There was a tempest in a teapot last Tuesday when presenter Alejandro Fantino revealed details of an “off-the-record” conversation with Economy Minister Luis Caputo warning of bad times ahead. Caputo insisted that he had said the opposite with country risk hitting four digits while the journalist said that leaked portions of the video had been taken out of context. Caputo even hinted at fake news via the abuse of artificial intelligence before rushing to the TV studios to put on a brave face.
PROTESTER RELEASED
Kirchnerite official Alesia Abaigar, who works in the Buenos Aires Province Women & Diversity Ministry, was freed last Monday by a ruling of the San Martín Federal Appeals Court after serving house arrest since June 27 on charges of tossing excrement in front of the house of Lower House Budget Committee chairman José Luis Espert (La Libertad Avanza-Buenos Aires Province).

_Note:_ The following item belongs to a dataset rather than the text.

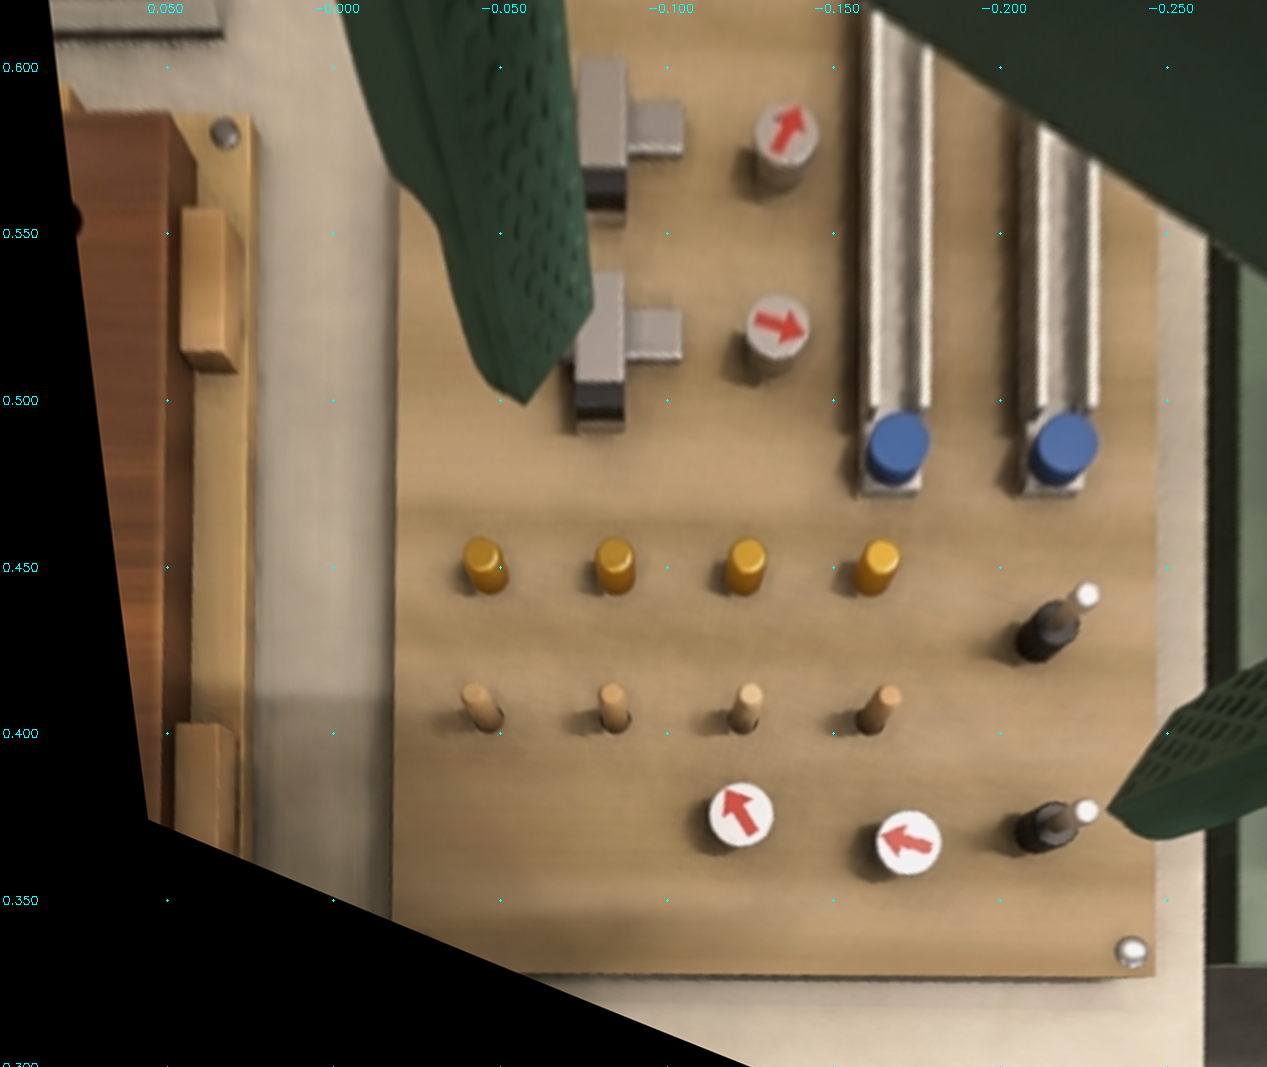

The appeals court considered that she did not represent a flight risk. But last Wednesday San Isidro Federal Judge Sandra Arroyo Salgado hit back, ruling that Abaigar should stay under house arrest pending payment of a bail of 50 million pesos. In the preceding weekend three other persons accused of the attack were released from prison with Quilmes municipal councillor Eva Mieri the only one remaining detained, prompting Quilmes Mayor Mayra Mendoza to speak of "political persecution.”
DEPUTY MALIGNED
Socialist deputy Esteban Paulón (Encuentro Federal-Santa Fe), a well-known activist for LGBT+ rights, accused government aggression of crossing the line when the libertarian influencer Daniel Parisini (better known as "Gordo Dan") and his chums accused him of being a paedophile in his streaming programme La Misa, before wishing AIDS on him. Paulón has lodged a lawsuit against the influencer who chose to repeat rather than retract his statements, also accusing President Javier Milei of similar hate speech. Several deputies rallied to Paulón’s defence, including all members of his Encuentro Federal caucus.
FAKE LAWYER JAILED
Earlier this month the TOF (Tribunal Oral Federal) 8 court sentenced the pseudo-lawyer Marcelo D’Alessio to a prison term of 162 months on various charges, including four counts of extortion, money-laundering and illegal possession of a firearm. Five other defendants, including two intelligence agents, were also convicted for terms ranging from nine years in prison to a suspended sentence of three years. D’Alessio was already imprisoned at Ezeiza after having been sentenced in 2021 to four years in prison for trying to extort the businessman Gabriel Traficante.
DEAD WHALE IN RIVER PLATE
The corpse of a baby whale was found run aground off the coast of the Greater Buenos Aires district of Vicente López (La Lucila) by a fisherman last Wednesday with the Coast Guard rapidly sealing off the area until removal of the dead mammal. According to sources, the whale had been dead for at least two days.
FOOTBALL COMEBACKS
Plenty of football news last week despite a lack of matches played – on Tuesday Angel Di María made his return to Rosario Central, on Wednesday Carlos Tevez bécame the new trainer of Talleres de Córdoba and on Thursday Leandro Paredes (released from his contract with the Italian club Roma) joined the Boca Juniors squad. Also on the rumour mill: reports that Rodrigo De Paul will be leaving Atlético Madrid to join up with Lionel Messi’s Inter Miami.